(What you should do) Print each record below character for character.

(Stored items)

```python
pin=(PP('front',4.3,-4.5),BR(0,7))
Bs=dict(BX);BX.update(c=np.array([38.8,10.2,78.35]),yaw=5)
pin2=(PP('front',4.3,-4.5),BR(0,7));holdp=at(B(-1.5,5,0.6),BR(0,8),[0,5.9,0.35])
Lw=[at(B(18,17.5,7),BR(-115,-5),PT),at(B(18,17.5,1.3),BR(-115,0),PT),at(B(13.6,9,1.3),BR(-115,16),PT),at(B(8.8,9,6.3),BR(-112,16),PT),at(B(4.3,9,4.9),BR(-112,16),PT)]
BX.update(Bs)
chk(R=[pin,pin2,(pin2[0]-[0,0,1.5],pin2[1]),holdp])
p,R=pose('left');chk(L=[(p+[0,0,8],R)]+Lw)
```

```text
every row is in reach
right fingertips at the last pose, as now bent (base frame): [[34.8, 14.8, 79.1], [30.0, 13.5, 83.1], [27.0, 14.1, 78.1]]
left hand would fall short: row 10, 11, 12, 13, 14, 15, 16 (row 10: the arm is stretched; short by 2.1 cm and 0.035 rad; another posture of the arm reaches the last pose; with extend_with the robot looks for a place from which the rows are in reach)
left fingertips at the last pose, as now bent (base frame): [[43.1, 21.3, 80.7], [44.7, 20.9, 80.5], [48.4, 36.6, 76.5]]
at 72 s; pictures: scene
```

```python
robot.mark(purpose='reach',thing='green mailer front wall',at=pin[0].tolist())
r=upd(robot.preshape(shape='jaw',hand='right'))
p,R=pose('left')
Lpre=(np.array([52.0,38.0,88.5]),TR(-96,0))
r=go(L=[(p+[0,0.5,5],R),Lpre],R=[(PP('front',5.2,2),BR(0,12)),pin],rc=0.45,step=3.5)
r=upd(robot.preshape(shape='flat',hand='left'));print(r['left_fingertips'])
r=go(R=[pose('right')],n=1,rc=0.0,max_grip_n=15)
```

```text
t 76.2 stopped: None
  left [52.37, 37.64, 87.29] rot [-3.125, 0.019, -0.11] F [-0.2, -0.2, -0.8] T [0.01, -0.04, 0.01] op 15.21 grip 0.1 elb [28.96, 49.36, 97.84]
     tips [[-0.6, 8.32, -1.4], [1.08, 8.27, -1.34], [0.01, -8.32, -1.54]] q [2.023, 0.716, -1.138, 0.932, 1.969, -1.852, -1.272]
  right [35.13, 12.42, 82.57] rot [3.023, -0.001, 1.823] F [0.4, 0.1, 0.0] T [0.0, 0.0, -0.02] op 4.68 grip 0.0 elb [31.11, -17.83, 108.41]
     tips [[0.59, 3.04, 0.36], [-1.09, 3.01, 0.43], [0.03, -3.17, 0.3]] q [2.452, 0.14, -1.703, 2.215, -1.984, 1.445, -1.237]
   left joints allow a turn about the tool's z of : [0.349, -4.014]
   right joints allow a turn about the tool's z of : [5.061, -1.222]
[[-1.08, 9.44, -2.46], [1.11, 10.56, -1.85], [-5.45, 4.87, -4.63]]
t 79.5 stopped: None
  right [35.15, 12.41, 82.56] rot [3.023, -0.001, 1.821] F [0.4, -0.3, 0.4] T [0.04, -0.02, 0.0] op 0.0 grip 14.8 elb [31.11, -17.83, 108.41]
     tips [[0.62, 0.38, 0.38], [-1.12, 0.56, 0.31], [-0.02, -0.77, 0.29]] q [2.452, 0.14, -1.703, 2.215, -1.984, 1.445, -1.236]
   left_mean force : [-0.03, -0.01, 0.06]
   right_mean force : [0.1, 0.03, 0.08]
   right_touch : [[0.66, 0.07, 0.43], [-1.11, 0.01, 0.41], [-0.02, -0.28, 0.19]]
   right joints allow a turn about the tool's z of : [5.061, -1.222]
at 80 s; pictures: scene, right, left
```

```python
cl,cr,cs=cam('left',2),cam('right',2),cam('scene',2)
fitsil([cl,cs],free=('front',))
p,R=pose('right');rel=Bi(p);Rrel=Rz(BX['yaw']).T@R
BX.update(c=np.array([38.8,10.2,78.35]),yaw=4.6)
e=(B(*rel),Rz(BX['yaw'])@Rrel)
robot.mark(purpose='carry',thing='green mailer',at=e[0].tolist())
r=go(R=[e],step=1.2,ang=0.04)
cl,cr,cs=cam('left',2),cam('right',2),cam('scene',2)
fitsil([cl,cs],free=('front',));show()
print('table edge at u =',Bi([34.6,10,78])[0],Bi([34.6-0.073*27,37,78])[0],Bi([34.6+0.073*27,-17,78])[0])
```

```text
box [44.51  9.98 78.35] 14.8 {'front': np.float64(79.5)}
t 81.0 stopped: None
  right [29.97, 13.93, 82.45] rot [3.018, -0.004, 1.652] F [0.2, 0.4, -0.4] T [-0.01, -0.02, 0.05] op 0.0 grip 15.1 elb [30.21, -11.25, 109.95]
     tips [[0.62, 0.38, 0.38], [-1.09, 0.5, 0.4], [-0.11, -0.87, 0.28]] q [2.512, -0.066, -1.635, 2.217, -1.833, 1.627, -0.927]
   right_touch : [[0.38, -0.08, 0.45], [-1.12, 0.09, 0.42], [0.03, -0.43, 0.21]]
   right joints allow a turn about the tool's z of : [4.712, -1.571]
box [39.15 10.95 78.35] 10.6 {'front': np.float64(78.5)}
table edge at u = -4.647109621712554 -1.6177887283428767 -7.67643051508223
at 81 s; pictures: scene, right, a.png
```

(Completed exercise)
```python
pin=(PP('front',4.3,-4.5),BR(0,7))
Bs=dict(BX);BX.update(c=np.array([38.8,10.2,78.35]),yaw=5)
pin2=(PP('front',4.3,-4.5),BR(0,7));holdp=at(B(-1.5,5,0.6),BR(0,8),[0,5.9,0.35])
Lw=[at(B(18,17.5,7),BR(-115,-5),PT),at(B(18,17.5,1.3),BR(-115,0),PT),at(B(13.6,9,1.3),BR(-115,16),PT),at(B(8.8,9,6.3),BR(-112,16),PT),at(B(4.3,9,4.9),BR(-112,16),PT)]
BX.update(Bs)
chk(R=[pin,pin2,(pin2[0]-[0,0,1.5],pin2[1]),holdp])
p,R=pose('left');chk(L=[(p+[0,0,8],R)]+Lw)
```

```text
every row is in reach
right fingertips at the last pose, as now bent (base frame): [[34.8, 14.8, 79.1], [30.0, 13.5, 83.1], [27.0, 14.1, 78.1]]
left hand would fall short: row 10, 11, 12, 13, 14, 15, 16 (row 10: the arm is stretched; short by 2.1 cm and 0.035 rad; another posture of the arm reaches the last pose; with extend_with the robot looks for a place from which the rows are in reach)
left fingertips at the last pose, as now bent (base frame): [[43.1, 21.3, 80.7], [44.7, 20.9, 80.5], [48.4, 36.6, 76.5]]
at 72 s; pictures: scene
```

```python
robot.mark(purpose='reach',thing='green mailer front wall',at=pin[0].tolist())
r=upd(robot.preshape(shape='jaw',hand='right'))
p,R=pose('left')
Lpre=(np.array([52.0,38.0,88.5]),TR(-96,0))
r=go(L=[(p+[0,0.5,5],R),Lpre],R=[(PP('front',5.2,2),BR(0,12)),pin],rc=0.45,step=3.5)
r=upd(robot.preshape(shape='flat',hand='left'));print(r['left_fingertips'])
r=go(R=[pose('right')],n=1,rc=0.0,max_grip_n=15)
```

```text
t 76.2 stopped: None
  left [52.37, 37.64, 87.29] rot [-3.125, 0.019, -0.11] F [-0.2, -0.2, -0.8] T [0.01, -0.04, 0.01] op 15.21 grip 0.1 elb [28.96, 49.36, 97.84]
     tips [[-0.6, 8.32, -1.4], [1.08, 8.27, -1.34], [0.01, -8.32, -1.54]] q [2.023, 0.716, -1.138, 0.932, 1.969, -1.852, -1.272]
  right [35.13, 12.42, 82.57] rot [3.023, -0.001, 1.823] F [0.4, 0.1, 0.0] T [0.0, 0.0, -0.02] op 4.68 grip 0.0 elb [31.11, -17.83, 108.41]
     tips [[0.59, 3.04, 0.36], [-1.09, 3.01, 0.43], [0.03, -3.17, 0.3]] q [2.452, 0.14, -1.703, 2.215, -1.984, 1.445, -1.237]
   left joints allow a turn about the tool's z of : [0.349, -4.014]
   right joints allow a turn about the tool's z of : [5.061, -1.222]
[[-1.08, 9.44, -2.46], [1.11, 10.56, -1.85], [-5.45, 4.87, -4.63]]
t 79.5 stopped: None
  right [35.15, 12.41, 82.56] rot [3.023, -0.001, 1.821] F [0.4, -0.3, 0.4] T [0.04, -0.02, 0.0] op 0.0 grip 14.8 elb [31.11, -17.83, 108.41]
     tips [[0.62, 0.38, 0.38], [-1.12, 0.56, 0.31], [-0.02, -0.77, 0.29]] q [2.452, 0.14, -1.703, 2.215, -1.984, 1.445, -1.236]
   left_mean force : [-0.03, -0.01, 0.06]
   right_mean force : [0.1, 0.03, 0.08]
   right_touch : [[0.66, 0.07, 0.43], [-1.11, 0.01, 0.41], [-0.02, -0.28, 0.19]]
   right joints allow a turn about the tool's z of : [5.061, -1.222]
at 80 s; pictures: scene, right, left
```

```python
cl,cr,cs=cam('left',2),cam('right',2),cam('scene',2)
fitsil([cl,cs],free=('front',))
p,R=pose('right');rel=Bi(p);Rrel=Rz(BX['yaw']).T@R
BX.update(c=np.array([38.8,10.2,78.35]),yaw=4.6)
e=(B(*rel),Rz(BX['yaw'])@Rrel)
robot.mark(purpose='carry',thing='green mailer',at=e[0].tolist())
r=go(R=[e],step=1.2,ang=0.04)
cl,cr,cs=cam('left',2),cam('right',2),cam('scene',2)
fitsil([cl,cs],free=('front',));show()
print('table edge at u =',Bi([34.6,10,78])[0],Bi([34.6-0.073*27,37,78])[0],Bi([34.6+0.073*27,-17,78])[0])
```

```text
box [44.51  9.98 78.35] 14.8 {'front': np.float64(79.5)}
t 81.0 stopped: None
  right [29.97, 13.93, 82.45] rot [3.018, -0.004, 1.652] F [0.2, 0.4, -0.4] T [-0.01, -0.02, 0.05] op 0.0 grip 15.1 elb [30.21, -11.25, 109.95]
     tips [[0.62, 0.38, 0.38], [-1.09, 0.5, 0.4], [-0.11, -0.87, 0.28]] q [2.512, -0.066, -1.635, 2.217, -1.833, 1.627, -0.927]
   right_touch : [[0.38, -0.08, 0.45], [-1.12, 0.09, 0.42], [0.03, -0.43, 0.21]]
   right joints allow a turn about the tool's z of : [4.712, -1.571]
box [39.15 10.95 78.35] 10.6 {'front': np.float64(78.5)}
table edge at u = -4.647109621712554 -1.6177887283428767 -7.67643051508223
at 81 s; pictures: scene, right, a.png
```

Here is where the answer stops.